MORE than 150 teens and younger children have been killed by Israeli forces in the occupied West Bank since Hamas’s attack on southern Israel last October, it was reported today.
Amnesty International said that most of the dead were killed during the nearly daily raids carried out by the Israelis using disproportionate and unlawful force.
Amjad Hamadneh lost his teenage son Mahmoud when the boy’s school dismissed students at the start of a May raid.
“He didn’t do anything. He didn’t make a single mistake,” says Mr Hamadneh, whose son was one of two teens killed that morning by a sniper.
“If he’d been a freedom fighter or was carrying a weapon, I would not be so emotional,” says his father, an unemployed construction worker. “But he only had his books and a pencil case.”
It is clear from statements by the Israeli military, resistance groups and families in the West Bank that a number of the Palestinian teens killed in recent months were resistance fighters. But many appear to have been random targets.
The Israeli army said that it has stepped up raids since October 7 to apprehend Palestinians suspected of carrying out attacks in the West Bank.
Video from a neighbour’s security system, shared on social media, shows how teenager Issa Jallad was killed by an Israeli armoured vehicle on a June afternoon as he rode a motorbike with a friend.
The Israeli army said that its soldiers had spotted two “militants” handling a powerful explosive device. When the pair tried to flee, troops opened fire and “neutralised them.”
But an Israeli human rights group B’Tselem says that its review of multiple security camera videos showed Jallad and his friend posed no threat.
The occupied West Bank was already seeing deadly clashes before October 7. But Israeli forces, which police about three million Palestinians while assigned to protect 500,000 Jewish settlers, have significantly stepped up raids in the months since.
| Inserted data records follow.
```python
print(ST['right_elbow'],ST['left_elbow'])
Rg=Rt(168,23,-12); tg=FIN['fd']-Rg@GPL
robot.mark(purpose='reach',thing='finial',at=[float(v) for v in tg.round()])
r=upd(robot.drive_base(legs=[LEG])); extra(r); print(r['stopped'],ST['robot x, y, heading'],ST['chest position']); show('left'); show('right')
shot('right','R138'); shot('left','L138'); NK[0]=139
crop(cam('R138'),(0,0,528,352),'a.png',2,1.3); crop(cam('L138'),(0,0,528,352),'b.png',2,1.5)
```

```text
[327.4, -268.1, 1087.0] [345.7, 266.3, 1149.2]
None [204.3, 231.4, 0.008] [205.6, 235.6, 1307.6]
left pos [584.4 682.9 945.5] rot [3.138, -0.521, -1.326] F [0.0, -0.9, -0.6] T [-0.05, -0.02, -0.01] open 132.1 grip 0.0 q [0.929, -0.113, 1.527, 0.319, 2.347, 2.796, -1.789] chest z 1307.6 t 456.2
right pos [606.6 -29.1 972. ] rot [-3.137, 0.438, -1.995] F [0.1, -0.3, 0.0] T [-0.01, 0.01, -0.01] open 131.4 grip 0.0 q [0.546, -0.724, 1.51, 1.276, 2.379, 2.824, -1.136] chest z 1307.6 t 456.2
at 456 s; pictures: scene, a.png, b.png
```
Youths represent almost a quarter of the nearly 700 Palestinians slain in the West Bank since the war began, the most since the violent uprising known as the second intifada in the early 2000s.
More than 20 Israeli civilians and soldiers have been killed in the territory since October.
An Israeli military spokesman said the country’s army makes great efforts to avoid harming civilians during raids and “does not target civilians, period.” He said that human rights groups focus on a few outlier cases.